I’m talking ’bout the bad girls

My mom, a classic hoarder, kept all my elementary, middle and high school report cards in a big binder. She also kept my shots records, my ballet recital programs, a few pictures of the embarrassing ballet costumes and some of the napkins that Billy Dee Williams used to wipe his mouth during the filming of some movie down in Chester.

“One day,” she said with a deep, prophetic, Moses-bringing-down-the-commandments voice, “you can show these to your children.”

A couple of weekends ago, I hauled out the book and presented it to the kids (mistake 1), certain they’d be honored to be offspring of a musician/ballerina/scout/French-speaking Baptist (mistake 2). They laughed at my first ballet photos (awkward with nasty shoes) and ooohed over my last ones (graceful with feathers and nice slippers). But they ignored the other good stuff and honed in on my report cards. They noted I made A’s in everything but math. Then they focused on the behavior part.

Back then, report cards had a grading system of A, S and U. A – prepare for sorority parties. S – prepare for shop classes, which was an insult back then, and U – Who the hell are you kidding? Go home and start over, girl. There also was a grid with boxes for behavior in general, attitude, cooperation, courtesy, self-control and study habits, which also used the A/S/U scale along with a system of checks. A – teacher’s pet. S – get some bail money ready because the teenage years will be rough. U – hellbent for jail and starring roles in Britney Spears songs about criminals.

When I was kid, I thought I had done a stellar job because a lot of my boxes were checked, but Mom finally set me straight. If nothing was checked, you didn’t have a problem. If the teacher checked a slot, then you needed to work on that area.

Ohhh…

I had not been a courteous, respectful, quiet little self-starter. I was a lippy, out-of-control hell-raiser who cheerfully, effectively, promptly and readily fought authority and rules at every turn and at the top of my voice.

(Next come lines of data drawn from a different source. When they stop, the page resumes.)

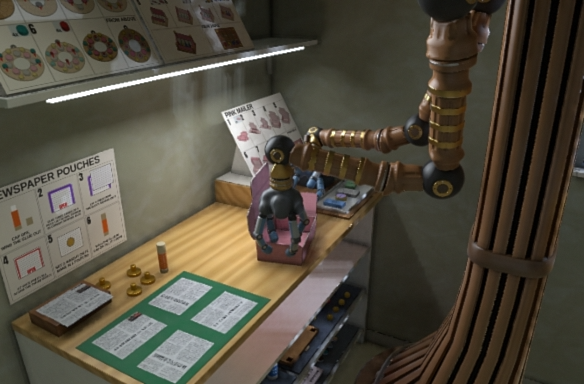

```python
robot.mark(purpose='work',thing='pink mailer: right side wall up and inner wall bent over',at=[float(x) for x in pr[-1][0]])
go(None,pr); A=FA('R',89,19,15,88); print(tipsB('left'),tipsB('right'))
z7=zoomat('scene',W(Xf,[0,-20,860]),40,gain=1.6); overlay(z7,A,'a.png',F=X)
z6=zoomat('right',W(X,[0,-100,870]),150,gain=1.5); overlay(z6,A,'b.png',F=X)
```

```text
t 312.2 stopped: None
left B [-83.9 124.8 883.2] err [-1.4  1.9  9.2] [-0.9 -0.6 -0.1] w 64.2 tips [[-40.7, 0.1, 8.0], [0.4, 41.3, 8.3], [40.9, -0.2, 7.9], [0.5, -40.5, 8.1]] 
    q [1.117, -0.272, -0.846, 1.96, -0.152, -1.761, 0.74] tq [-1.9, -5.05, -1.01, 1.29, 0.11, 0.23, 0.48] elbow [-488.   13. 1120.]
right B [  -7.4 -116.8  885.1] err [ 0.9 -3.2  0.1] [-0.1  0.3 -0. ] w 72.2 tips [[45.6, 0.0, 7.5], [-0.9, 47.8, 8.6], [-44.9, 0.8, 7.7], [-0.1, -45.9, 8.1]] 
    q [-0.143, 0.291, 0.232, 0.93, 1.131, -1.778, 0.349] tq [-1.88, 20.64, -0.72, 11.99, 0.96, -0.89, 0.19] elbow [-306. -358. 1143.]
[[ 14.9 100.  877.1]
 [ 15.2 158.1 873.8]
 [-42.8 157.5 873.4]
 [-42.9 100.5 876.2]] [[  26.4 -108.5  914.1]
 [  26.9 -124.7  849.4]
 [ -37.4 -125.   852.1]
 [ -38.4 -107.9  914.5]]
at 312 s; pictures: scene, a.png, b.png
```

Some of the comments: “needs to keep her mind on her seatwork.” “she still talks too much.” “she still needs to work on her behavior.” “sure to make a U in conduct.” Making a U meant you failed; an S meant you were just  doing ok. That teacher, 3rd grade, Ms. Daisy McDuffie, gave me an S—-. She had hope, bless her heart.

After all the time I’d spent in the Catholic School naughty corner staring at the crucifix, after the times I’d been sent to find my own switch, after all the welts from the belt strap – why was anybody surprised about my school behavior?

“What was wrong with you?” my younger kid asked. “That was just sad. Why couldn’t you just pay attention?”

I thought about it. What WAS wrong? Was I bored? Confused? Starved for attention? Just plain BAD? Face it. I was bad. I was the kid that very few parents wanted to see coming. I wasn’t horrible, just defiant. Always asking WHY? Didn’t care who I offended. At church meeting, I interrupted once to ask “WHY?” and got nasty stares and a pinch from my great-grandma for being insubordinate. After I wrecked my car with a friend in it (in high school), I told the friend’s dad, an Army officer, to step up and get his own son from band practice. When another friend’s parents told me my skirt was too short, I asked them why they were looking. I played with firearms. I raced cars. I cut class.

I worried every year up until college that THIS YEAR would be the one Santa threw in the towel.

The kids are still laughing, and it’s actually nice to have this part of my past in the open, even if it’s cold revenge for my Mom. We can discuss it with logic – when they stop laughing. And when they get lippy/resentful/defiant/bad/etc, I’ll add notes to their permanent records and patiently wait for grandchildren.